Financial services incumbents and leading fintech companies are integrating large language models into their workflows. We dive into their various adoption strategies.
Companies are racing to adopt large language models (LLMs), which serve as the foundation for generative AI applications that could radically transform enterprise operations and productivity. This momentum has fueled investment of over $16B in funding to LLM developers in 2023 alone.
Although financial services players have been slower to move — largely due to concerns around compliance and data quality — they are increasingly taking steps to integrate LLMs into their offerings.
However, how they do this varies from one company to the next. Incumbents are taking several different approaches to deploying LLMs, including:
- Adopting LLMs to streamline internal workflows, such as document processing
- Launching their own LLMs to offer generative AI-led products
Meanwhile, B2B fintech companies are leaning on LLMs to enhance their offerings for corporate finance teams.
We dive into each of these strategies below.

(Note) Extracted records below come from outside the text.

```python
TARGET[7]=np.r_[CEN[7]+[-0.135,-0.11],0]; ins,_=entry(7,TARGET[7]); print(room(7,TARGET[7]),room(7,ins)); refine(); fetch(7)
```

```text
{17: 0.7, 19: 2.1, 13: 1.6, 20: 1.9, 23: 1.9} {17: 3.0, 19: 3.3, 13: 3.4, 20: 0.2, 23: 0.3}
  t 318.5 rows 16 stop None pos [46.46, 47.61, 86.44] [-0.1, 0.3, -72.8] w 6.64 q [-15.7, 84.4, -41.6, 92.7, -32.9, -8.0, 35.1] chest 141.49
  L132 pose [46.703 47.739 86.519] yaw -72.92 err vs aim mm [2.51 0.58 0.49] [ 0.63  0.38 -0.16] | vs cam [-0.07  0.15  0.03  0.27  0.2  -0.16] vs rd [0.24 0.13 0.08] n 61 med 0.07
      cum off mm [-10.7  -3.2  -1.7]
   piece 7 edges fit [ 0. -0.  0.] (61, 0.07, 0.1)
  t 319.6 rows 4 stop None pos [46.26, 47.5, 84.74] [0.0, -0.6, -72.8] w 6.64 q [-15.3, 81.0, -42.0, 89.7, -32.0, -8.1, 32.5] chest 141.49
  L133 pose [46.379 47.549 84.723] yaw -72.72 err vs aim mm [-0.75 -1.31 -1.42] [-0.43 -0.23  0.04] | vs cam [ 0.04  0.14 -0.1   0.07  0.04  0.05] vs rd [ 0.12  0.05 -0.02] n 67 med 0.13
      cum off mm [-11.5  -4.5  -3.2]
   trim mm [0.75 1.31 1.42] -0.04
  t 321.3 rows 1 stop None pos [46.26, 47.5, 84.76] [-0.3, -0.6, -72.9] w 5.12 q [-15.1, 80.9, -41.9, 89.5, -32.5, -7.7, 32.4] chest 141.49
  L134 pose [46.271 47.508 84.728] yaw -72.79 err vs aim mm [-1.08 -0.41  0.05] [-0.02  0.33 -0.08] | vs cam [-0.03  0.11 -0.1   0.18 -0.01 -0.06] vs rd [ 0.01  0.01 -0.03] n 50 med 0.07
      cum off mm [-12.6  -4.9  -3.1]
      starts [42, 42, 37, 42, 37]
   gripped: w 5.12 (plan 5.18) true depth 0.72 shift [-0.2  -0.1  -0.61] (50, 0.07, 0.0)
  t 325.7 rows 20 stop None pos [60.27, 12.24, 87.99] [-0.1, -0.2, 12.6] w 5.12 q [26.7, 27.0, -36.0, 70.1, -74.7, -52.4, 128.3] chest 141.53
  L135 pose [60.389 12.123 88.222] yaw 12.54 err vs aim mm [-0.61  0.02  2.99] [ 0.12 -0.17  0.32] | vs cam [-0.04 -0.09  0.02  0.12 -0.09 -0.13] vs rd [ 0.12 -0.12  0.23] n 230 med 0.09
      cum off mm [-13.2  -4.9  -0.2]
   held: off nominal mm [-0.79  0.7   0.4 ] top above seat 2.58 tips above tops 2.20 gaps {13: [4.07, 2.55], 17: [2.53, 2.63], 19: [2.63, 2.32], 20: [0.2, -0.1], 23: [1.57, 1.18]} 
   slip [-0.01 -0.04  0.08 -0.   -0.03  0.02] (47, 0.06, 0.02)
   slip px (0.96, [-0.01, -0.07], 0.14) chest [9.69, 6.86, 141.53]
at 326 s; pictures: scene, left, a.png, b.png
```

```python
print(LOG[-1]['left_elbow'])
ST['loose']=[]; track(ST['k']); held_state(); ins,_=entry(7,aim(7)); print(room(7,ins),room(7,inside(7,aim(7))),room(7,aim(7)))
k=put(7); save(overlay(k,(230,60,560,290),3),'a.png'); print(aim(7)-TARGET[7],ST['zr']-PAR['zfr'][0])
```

Financial services firms are adopting LLMs to streamline internal workflows
Many financial services firms are turning to LLM developers to build out their generative AI capabilities. OpenAI, Cohere, AI21 Labs, and MosaicML all list financial services players or fintechs as customers.
Initial pilots of generative AI in financial services have primarily focused on back-office workflows. To this end, Citi, Deutsche Bank, Mizuho, and MUFG have each given their employees access to LLM tools to increase efficiencies across use cases like document processing, reporting, drafting memos, and handling internal inquiries.
For example, Mizuho has rolled out Microsoft‘s Azure OpenAI service to 45,000 employees in its lending units in Japan.
Meanwhile, Citi is planning to grant access to generative AI tools to the majority of its 40,000+ coders following a pilot with 250 of them. The bank also stated that it used generative AI to comb through 1,000+ pages of new regulatory documents for the US banking sector.